ちなみにこのガス液化工程における主要プレーヤーは下記の通り。

主なプレーヤー
  • 液化プラント事業者: 石油メジャー、国営石油企業
  • エンジニアリング会社:日揮、千代田、Technip、KBR、Bechtel
  • 液化ライセンサー:APCI、Conoco Philips、Black&Veatch
  • 回転機ベンダー:Siemens、Baker Hughes(旧GE Oil & Gas)
  • MACベンダー:横河電機、Scheneider Electric

③輸送

液体化した天然ガスを船により輸送する工程です。

LNGを運ぶ船はLNG Carrierと呼ばれ、-160℃の極低温の流体を運ぶためTank部分には入念な保温処理が施されています。

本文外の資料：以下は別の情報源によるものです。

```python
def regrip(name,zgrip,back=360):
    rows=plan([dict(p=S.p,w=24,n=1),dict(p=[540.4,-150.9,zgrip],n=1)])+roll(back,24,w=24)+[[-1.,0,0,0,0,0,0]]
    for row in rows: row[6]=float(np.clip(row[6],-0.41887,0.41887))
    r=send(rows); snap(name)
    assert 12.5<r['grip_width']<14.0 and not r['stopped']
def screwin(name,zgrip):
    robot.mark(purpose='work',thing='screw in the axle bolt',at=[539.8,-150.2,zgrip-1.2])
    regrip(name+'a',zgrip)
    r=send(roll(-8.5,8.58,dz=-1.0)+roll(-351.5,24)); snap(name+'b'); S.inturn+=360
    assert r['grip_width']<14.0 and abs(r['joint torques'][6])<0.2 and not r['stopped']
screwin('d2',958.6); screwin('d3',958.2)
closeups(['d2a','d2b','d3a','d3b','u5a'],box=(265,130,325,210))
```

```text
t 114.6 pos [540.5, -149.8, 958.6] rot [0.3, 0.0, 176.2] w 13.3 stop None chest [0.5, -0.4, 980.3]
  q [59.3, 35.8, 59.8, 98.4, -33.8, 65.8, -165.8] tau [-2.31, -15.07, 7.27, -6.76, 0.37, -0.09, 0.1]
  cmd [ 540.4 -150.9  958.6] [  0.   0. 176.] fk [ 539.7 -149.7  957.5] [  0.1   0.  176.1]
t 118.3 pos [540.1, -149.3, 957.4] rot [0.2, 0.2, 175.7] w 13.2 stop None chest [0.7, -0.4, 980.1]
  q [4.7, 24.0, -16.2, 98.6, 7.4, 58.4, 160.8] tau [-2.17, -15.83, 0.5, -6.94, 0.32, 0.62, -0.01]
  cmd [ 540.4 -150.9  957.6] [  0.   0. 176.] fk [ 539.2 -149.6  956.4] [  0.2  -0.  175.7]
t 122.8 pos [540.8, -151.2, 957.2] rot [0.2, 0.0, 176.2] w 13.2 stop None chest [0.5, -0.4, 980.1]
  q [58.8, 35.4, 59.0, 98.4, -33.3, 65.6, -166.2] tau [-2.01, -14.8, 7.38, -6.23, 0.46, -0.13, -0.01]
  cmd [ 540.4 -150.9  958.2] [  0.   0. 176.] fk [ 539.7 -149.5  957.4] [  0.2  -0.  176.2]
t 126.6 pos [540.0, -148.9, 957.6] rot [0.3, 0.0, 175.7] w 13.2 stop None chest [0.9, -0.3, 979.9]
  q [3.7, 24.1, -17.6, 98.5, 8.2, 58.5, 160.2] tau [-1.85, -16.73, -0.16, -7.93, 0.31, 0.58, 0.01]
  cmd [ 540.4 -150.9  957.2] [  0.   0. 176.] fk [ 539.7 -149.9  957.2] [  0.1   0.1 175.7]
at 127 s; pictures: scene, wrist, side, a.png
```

ちなみに輸送過程で外からの入熱を完全に断ち切ることは不可能であるため、ガス化(Boil Off Gas : BOG)が生じます。

蒸発したガスはガスエンジンに送られCarrierの動力に使われるか、ボイラにて船員の生活熱源として使用されます。

LNGブームに伴い世界での消費量が増えていることから、Carrierは年々大型化が進み、近年では20万m3を超えるお化けのようなLNG船が用いられるようになってきました。

主なプレーヤー
  • 国内海運会社(日本郵船、商船三井、川崎汽船)
  • 海外海運会社(Maerskなど)
  • タンク製造技術:GTT

④消費

LNGの消費工程です。

海運輸送を経て国内ターミナルに到着すると、その後、LNGは蒸発器にかけられガスパイプを通してユーザーに届けられます。

主な用途は下記の通り

  • ガス火力発電
  • 都市ガス(生活用)
  • 産業ガス(工場熱源)

3.11以降、原子力発電がストップしたことにより、日本の電源構成における火力発電の比率が増しました。

今でこそ太陽光発電が台頭してきてはいるものの、まだまだLNG依存からは抜け出せそうにありません。

まとめ

いかがでしたでしょうか?

今回は液化天然ガス(LNG)全体のサプライチェーンを見てきましたが、次回は液化工程の技術についてより詳細に解説したいと思います。

それでは最後まで読んで頂きありがとうございました。